High-Field MR Center, Max Planck Institute for Biological Cybernetics, Tübingen, Germany.
Department for Biomedical Magnetic Resonance, University of Tübingen, Tübingen, Germany.
Magn Reson Med. 2021 Oct;86(4):2076-2083. doi: 10.1002/mrm.28871. Epub 2021 May 31.
To assess the vessel size specificity and sensitivity of rapid CPMG and GRASE for functional BOLD imaging for different echo train lengths, echo spacings, field strength, and refocusing flip angle schemes. In addition, the behavior of signals acquired before and after the refocusing time points is analyzed.
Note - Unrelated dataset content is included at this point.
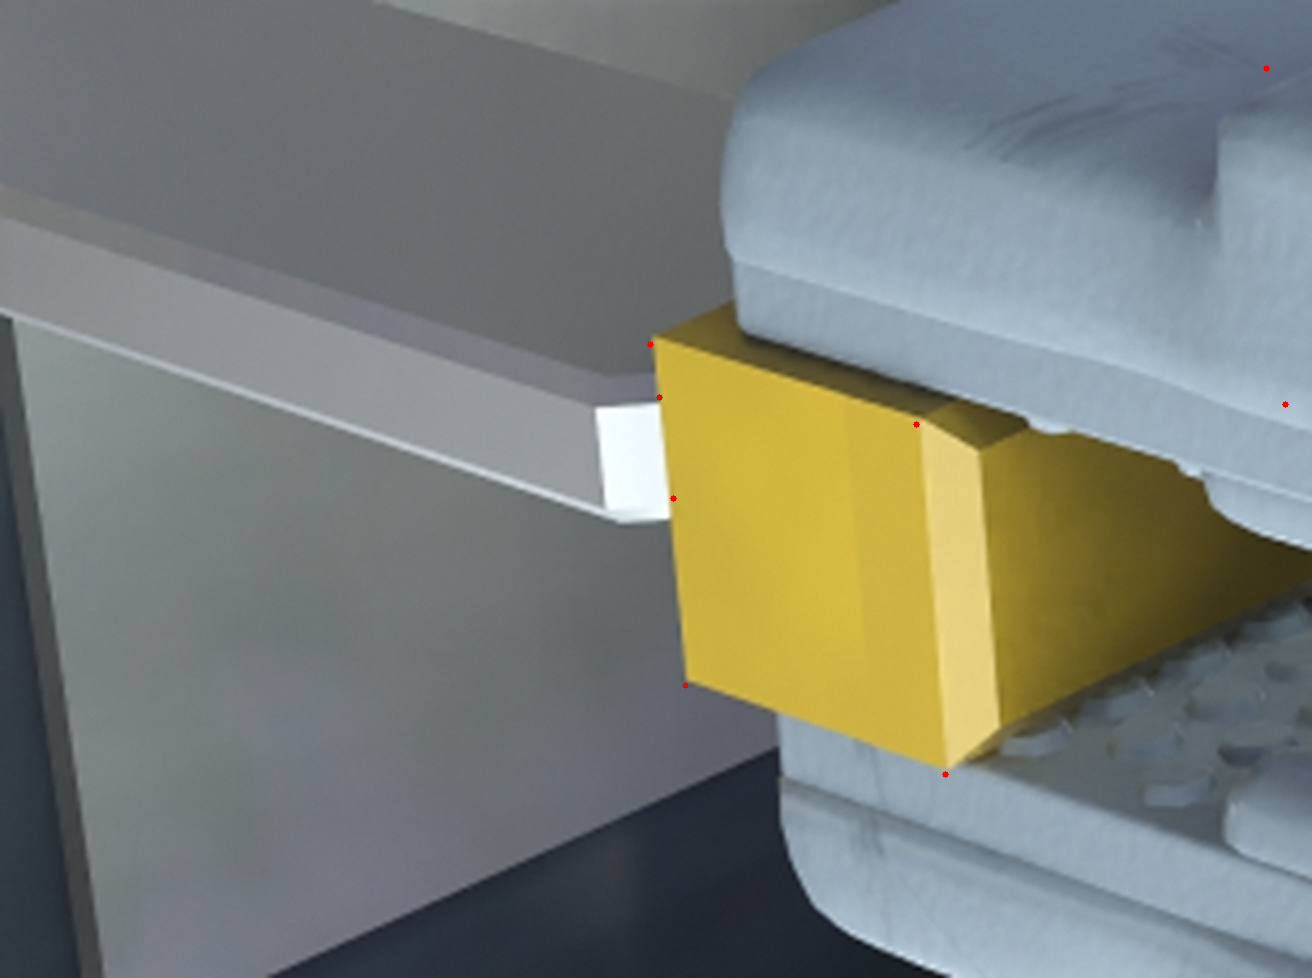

Evolution of magnetization within a network of artificial cylinders is simulated with Monte Carlo methods for all relevant coherence pathways. In addition, measurements on microspheres were performed to confirm some of the theoretical results.
For reduced refocusing flip angles, the peak of the vessel size sensitivity curve is shifting toward larger radii with increasing echo time. Furthermore, the BOLD-related signal change along the echo train depends on the chosen refocusing flip angle scheme and in general does not follow corresponding echo amplitudes.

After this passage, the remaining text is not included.